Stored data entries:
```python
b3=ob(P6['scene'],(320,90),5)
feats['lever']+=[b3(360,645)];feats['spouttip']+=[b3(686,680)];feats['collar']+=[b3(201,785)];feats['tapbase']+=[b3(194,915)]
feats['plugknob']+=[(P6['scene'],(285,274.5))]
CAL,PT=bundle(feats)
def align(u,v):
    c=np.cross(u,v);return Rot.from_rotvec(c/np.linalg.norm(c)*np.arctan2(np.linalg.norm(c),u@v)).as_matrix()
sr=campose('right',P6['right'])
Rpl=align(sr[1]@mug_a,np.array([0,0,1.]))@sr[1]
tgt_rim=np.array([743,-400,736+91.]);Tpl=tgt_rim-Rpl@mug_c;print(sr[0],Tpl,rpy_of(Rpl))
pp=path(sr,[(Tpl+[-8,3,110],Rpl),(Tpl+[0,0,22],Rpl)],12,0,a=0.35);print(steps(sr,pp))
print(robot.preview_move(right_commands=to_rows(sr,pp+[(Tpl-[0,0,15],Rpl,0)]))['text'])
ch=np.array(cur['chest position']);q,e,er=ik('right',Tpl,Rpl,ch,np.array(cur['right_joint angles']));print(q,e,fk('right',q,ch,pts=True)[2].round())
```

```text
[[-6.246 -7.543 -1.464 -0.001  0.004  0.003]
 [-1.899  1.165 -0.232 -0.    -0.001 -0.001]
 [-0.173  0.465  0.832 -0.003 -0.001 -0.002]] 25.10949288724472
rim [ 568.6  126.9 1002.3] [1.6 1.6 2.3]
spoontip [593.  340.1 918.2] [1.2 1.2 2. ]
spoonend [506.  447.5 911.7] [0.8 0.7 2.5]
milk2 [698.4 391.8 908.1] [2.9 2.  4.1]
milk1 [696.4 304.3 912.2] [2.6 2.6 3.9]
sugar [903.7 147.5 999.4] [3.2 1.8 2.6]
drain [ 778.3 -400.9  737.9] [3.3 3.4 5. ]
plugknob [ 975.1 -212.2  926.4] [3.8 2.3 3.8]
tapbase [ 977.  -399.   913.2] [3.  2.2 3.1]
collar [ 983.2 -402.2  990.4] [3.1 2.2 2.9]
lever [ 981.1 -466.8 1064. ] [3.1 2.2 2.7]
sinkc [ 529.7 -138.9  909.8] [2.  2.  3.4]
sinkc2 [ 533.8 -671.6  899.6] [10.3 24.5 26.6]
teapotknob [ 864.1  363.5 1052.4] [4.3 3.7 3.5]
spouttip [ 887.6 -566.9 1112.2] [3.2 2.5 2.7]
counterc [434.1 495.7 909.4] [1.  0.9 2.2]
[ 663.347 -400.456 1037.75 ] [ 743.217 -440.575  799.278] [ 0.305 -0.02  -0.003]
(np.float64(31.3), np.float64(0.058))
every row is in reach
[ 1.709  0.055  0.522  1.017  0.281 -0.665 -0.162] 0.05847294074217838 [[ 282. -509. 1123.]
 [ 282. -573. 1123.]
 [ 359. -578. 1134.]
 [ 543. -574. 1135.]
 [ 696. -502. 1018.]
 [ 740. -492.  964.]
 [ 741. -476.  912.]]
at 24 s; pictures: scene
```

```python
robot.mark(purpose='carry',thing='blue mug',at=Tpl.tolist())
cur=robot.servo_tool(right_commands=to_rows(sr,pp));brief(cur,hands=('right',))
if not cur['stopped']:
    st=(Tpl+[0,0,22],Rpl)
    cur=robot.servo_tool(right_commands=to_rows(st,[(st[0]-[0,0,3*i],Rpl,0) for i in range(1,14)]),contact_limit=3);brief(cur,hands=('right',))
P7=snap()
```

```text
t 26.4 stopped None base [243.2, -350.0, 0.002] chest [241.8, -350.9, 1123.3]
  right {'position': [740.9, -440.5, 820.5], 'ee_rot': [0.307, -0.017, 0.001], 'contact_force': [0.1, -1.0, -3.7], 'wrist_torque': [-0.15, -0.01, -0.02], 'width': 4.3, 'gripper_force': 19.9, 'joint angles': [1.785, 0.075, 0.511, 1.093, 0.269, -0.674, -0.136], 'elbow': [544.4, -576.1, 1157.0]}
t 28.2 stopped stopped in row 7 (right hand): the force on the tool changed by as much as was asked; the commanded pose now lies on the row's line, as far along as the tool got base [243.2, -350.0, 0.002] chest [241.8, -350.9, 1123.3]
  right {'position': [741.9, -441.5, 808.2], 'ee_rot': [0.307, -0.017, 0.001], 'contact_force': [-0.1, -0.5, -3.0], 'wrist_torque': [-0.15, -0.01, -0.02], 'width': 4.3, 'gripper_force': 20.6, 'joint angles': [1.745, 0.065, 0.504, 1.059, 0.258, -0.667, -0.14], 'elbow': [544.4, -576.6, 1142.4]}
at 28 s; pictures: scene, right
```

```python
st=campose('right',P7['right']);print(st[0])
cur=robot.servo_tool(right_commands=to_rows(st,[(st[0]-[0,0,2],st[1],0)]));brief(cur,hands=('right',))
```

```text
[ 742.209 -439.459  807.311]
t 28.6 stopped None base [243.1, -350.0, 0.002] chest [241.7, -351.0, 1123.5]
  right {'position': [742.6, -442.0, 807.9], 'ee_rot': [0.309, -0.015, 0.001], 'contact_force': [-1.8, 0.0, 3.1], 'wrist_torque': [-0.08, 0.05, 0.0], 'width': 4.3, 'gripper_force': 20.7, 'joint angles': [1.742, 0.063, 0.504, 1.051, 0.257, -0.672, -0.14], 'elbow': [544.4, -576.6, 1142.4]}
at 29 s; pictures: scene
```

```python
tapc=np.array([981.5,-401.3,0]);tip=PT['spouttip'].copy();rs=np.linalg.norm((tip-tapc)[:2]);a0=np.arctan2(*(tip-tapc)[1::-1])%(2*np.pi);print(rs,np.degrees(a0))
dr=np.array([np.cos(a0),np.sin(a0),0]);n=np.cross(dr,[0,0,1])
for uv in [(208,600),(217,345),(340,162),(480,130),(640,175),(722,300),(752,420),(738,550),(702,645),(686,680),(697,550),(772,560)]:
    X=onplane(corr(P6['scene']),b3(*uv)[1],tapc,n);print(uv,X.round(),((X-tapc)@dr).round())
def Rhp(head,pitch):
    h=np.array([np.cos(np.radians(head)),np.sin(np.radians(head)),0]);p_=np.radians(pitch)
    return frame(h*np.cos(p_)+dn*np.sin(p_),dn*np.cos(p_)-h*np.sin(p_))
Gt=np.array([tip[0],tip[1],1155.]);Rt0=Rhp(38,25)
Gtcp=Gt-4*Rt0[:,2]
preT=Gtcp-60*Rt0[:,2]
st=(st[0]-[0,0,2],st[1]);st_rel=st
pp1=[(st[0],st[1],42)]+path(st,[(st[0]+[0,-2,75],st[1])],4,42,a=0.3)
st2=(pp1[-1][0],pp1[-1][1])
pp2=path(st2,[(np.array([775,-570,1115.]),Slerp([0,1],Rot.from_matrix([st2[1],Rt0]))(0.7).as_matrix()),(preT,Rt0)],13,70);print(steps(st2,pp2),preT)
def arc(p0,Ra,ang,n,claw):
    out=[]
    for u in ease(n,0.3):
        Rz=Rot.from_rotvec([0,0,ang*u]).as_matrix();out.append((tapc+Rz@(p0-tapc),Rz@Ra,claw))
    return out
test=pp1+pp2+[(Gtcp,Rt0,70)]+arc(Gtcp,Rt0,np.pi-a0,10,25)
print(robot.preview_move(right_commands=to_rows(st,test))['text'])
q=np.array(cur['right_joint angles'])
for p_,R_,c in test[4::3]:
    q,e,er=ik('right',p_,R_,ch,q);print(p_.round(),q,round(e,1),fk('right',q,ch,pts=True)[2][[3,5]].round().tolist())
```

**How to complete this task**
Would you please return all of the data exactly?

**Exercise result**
```python
b3=ob(P6['scene'],(320,90),5)
feats['lever']+=[b3(360,645)];feats['spouttip']+=[b3(686,680)];feats['collar']+=[b3(201,785)];feats['tapbase']+=[b3(194,915)]
feats['plugknob']+=[(P6['scene'],(285,274.5))]
CAL,PT=bundle(feats)
def align(u,v):
    c=np.cross(u,v);return Rot.from_rotvec(c/np.linalg.norm(c)*np.arctan2(np.linalg.norm(c),u@v)).as_matrix()
sr=campose('right',P6['right'])
Rpl=align(sr[1]@mug_a,np.array([0,0,1.]))@sr[1]
tgt_rim=np.array([743,-400,736+91.]);Tpl=tgt_rim-Rpl@mug_c;print(sr[0],Tpl,rpy_of(Rpl))
pp=path(sr,[(Tpl+[-8,3,110],Rpl),(Tpl+[0,0,22],Rpl)],12,0,a=0.35);print(steps(sr,pp))
print(robot.preview_move(right_commands=to_rows(sr,pp+[(Tpl-[0,0,15],Rpl,0)]))['text'])
ch=np.array(cur['chest position']);q,e,er=ik('right',Tpl,Rpl,ch,np.array(cur['right_joint angles']));print(q,e,fk('right',q,ch,pts=True)[2].round())
```

```text
[[-6.246 -7.543 -1.464 -0.001  0.004  0.003]
 [-1.899  1.165 -0.232 -0.    -0.001 -0.001]
 [-0.173  0.465  0.832 -0.003 -0.001 -0.002]] 25.10949288724472
rim [ 568.6  126.9 1002.3] [1.6 1.6 2.3]
spoontip [593.  340.1 918.2] [1.2 1.2 2. ]
spoonend [506.  447.5 911.7] [0.8 0.7 2.5]
milk2 [698.4 391.8 908.1] [2.9 2.  4.1]
milk1 [696.4 304.3 912.2] [2.6 2.6 3.9]
sugar [903.7 147.5 999.4] [3.2 1.8 2.6]
drain [ 778.3 -400.9  737.9] [3.3 3.4 5. ]
plugknob [ 975.1 -212.2  926.4] [3.8 2.3 3.8]
tapbase [ 977.  -399.   913.2] [3.  2.2 3.1]
collar [ 983.2 -402.2  990.4] [3.1 2.2 2.9]
lever [ 981.1 -466.8 1064. ] [3.1 2.2 2.7]
sinkc [ 529.7 -138.9  909.8] [2.  2.  3.4]
sinkc2 [ 533.8 -671.6  899.6] [10.3 24.5 26.6]
teapotknob [ 864.1  363.5 1052.4] [4.3 3.7 3.5]
spouttip [ 887.6 -566.9 1112.2] [3.2 2.5 2.7]
counterc [434.1 495.7 909.4] [1.  0.9 2.2]
[ 663.347 -400.456 1037.75 ] [ 743.217 -440.575  799.278] [ 0.305 -0.02  -0.003]
(np.float64(31.3), np.float64(0.058))
every row is in reach
[ 1.709  0.055  0.522  1.017  0.281 -0.665 -0.162] 0.05847294074217838 [[ 282. -509. 1123.]
 [ 282. -573. 1123.]
 [ 359. -578. 1134.]
 [ 543. -574. 1135.]
 [ 696. -502. 1018.]
 [ 740. -492.  964.]
 [ 741. -476.  912.]]
at 24 s; pictures: scene
```

```python
robot.mark(purpose='carry',thing='blue mug',at=Tpl.tolist())
cur=robot.servo_tool(right_commands=to_rows(sr,pp));brief(cur,hands=('right',))
if not cur['stopped']:
    st=(Tpl+[0,0,22],Rpl)
    cur=robot.servo_tool(right_commands=to_rows(st,[(st[0]-[0,0,3*i],Rpl,0) for i in range(1,14)]),contact_limit=3);brief(cur,hands=('right',))
P7=snap()
```

```text
t 26.4 stopped None base [243.2, -350.0, 0.002] chest [241.8, -350.9, 1123.3]
  right {'position': [740.9, -440.5, 820.5], 'ee_rot': [0.307, -0.017, 0.001], 'contact_force': [0.1, -1.0, -3.7], 'wrist_torque': [-0.15, -0.01, -0.02], 'width': 4.3, 'gripper_force': 19.9, 'joint angles': [1.785, 0.075, 0.511, 1.093, 0.269, -0.674, -0.136], 'elbow': [544.4, -576.1, 1157.0]}
t 28.2 stopped stopped in row 7 (right hand): the force on the tool changed by as much as was asked; the commanded pose now lies on the row's line, as far along as the tool got base [243.2, -350.0, 0.002] chest [241.8, -350.9, 1123.3]
  right {'position': [741.9, -441.5, 808.2], 'ee_rot': [0.307, -0.017, 0.001], 'contact_force': [-0.1, -0.5, -3.0], 'wrist_torque': [-0.15, -0.01, -0.02], 'width': 4.3, 'gripper_force': 20.6, 'joint angles': [1.745, 0.065, 0.504, 1.059, 0.258, -0.667, -0.14], 'elbow': [544.4, -576.6, 1142.4]}
at 28 s; pictures: scene, right
```

```python
st=campose('right',P7['right']);print(st[0])
cur=robot.servo_tool(right_commands=to_rows(st,[(st[0]-[0,0,2],st[1],0)]));brief(cur,hands=('right',))
```

```text
[ 742.209 -439.459  807.311]
t 28.6 stopped None base [243.1, -350.0, 0.002] chest [241.7, -351.0, 1123.5]
  right {'position': [742.6, -442.0, 807.9], 'ee_rot': [0.309, -0.015, 0.001], 'contact_force': [-1.8, 0.0, 3.1], 'wrist_torque': [-0.08, 0.05, 0.0], 'width': 4.3, 'gripper_force': 20.7, 'joint angles': [1.742, 0.063, 0.504, 1.051, 0.257, -0.672, -0.14], 'elbow': [544.4, -576.6, 1142.4]}
at 29 s; pictures: scene
```

```python
tapc=np.array([981.5,-401.3,0]);tip=PT['spouttip'].copy();rs=np.linalg.norm((tip-tapc)[:2]);a0=np.arctan2(*(tip-tapc)[1::-1])%(2*np.pi);print(rs,np.degrees(a0))
dr=np.array([np.cos(a0),np.sin(a0),0]);n=np.cross(dr,[0,0,1])
for uv in [(208,600),(217,345),(340,162),(480,130),(640,175),(722,300),(752,420),(738,550),(702,645),(686,680),(697,550),(772,560)]:
    X=onplane(corr(P6['scene']),b3(*uv)[1],tapc,n);print(uv,X.round(),((X-tapc)@dr).round())
def Rhp(head,pitch):
    h=np.array([np.cos(np.radians(head)),np.sin(np.radians(head)),0]);p_=np.radians(pitch)
    return frame(h*np.cos(p_)+dn*np.sin(p_),dn*np.cos(p_)-h*np.sin(p_))
Gt=np.array([tip[0],tip[1],1155.]);Rt0=Rhp(38,25)
Gtcp=Gt-4*Rt0[:,2]
preT=Gtcp-60*Rt0[:,2]
st=(st[0]-[0,0,2],st[1]);st_rel=st
pp1=[(st[0],st[1],42)]+path(st,[(st[0]+[0,-2,75],st[1])],4,42,a=0.3)
st2=(pp1[-1][0],pp1[-1][1])
pp2=path(st2,[(np.array([775,-570,1115.]),Slerp([0,1],Rot.from_matrix([st2[1],Rt0]))(0.7).as_matrix()),(preT,Rt0)],13,70);print(steps(st2,pp2),preT)
def arc(p0,Ra,ang,n,claw):
    out=[]
    for u in ease(n,0.3):
        Rz=Rot.from_rotvec([0,0,ang*u]).as_matrix();out.append((tapc+Rz@(p0-tapc),Rz@Ra,claw))
    return out
test=pp1+pp2+[(Gtcp,Rt0,70)]+arc(Gtcp,Rt0,np.pi-a0,10,25)
print(robot.preview_move(right_commands=to_rows(st,test))['text'])
q=np.array(cur['right_joint angles'])
for p_,R_,c in test[4::3]:
    q,e,er=ik('right',p_,R_,ch,q);print(p_.round(),q,round(e,1),fk('right',q,ch,pts=True)[2][[3,5]].round().tolist())
```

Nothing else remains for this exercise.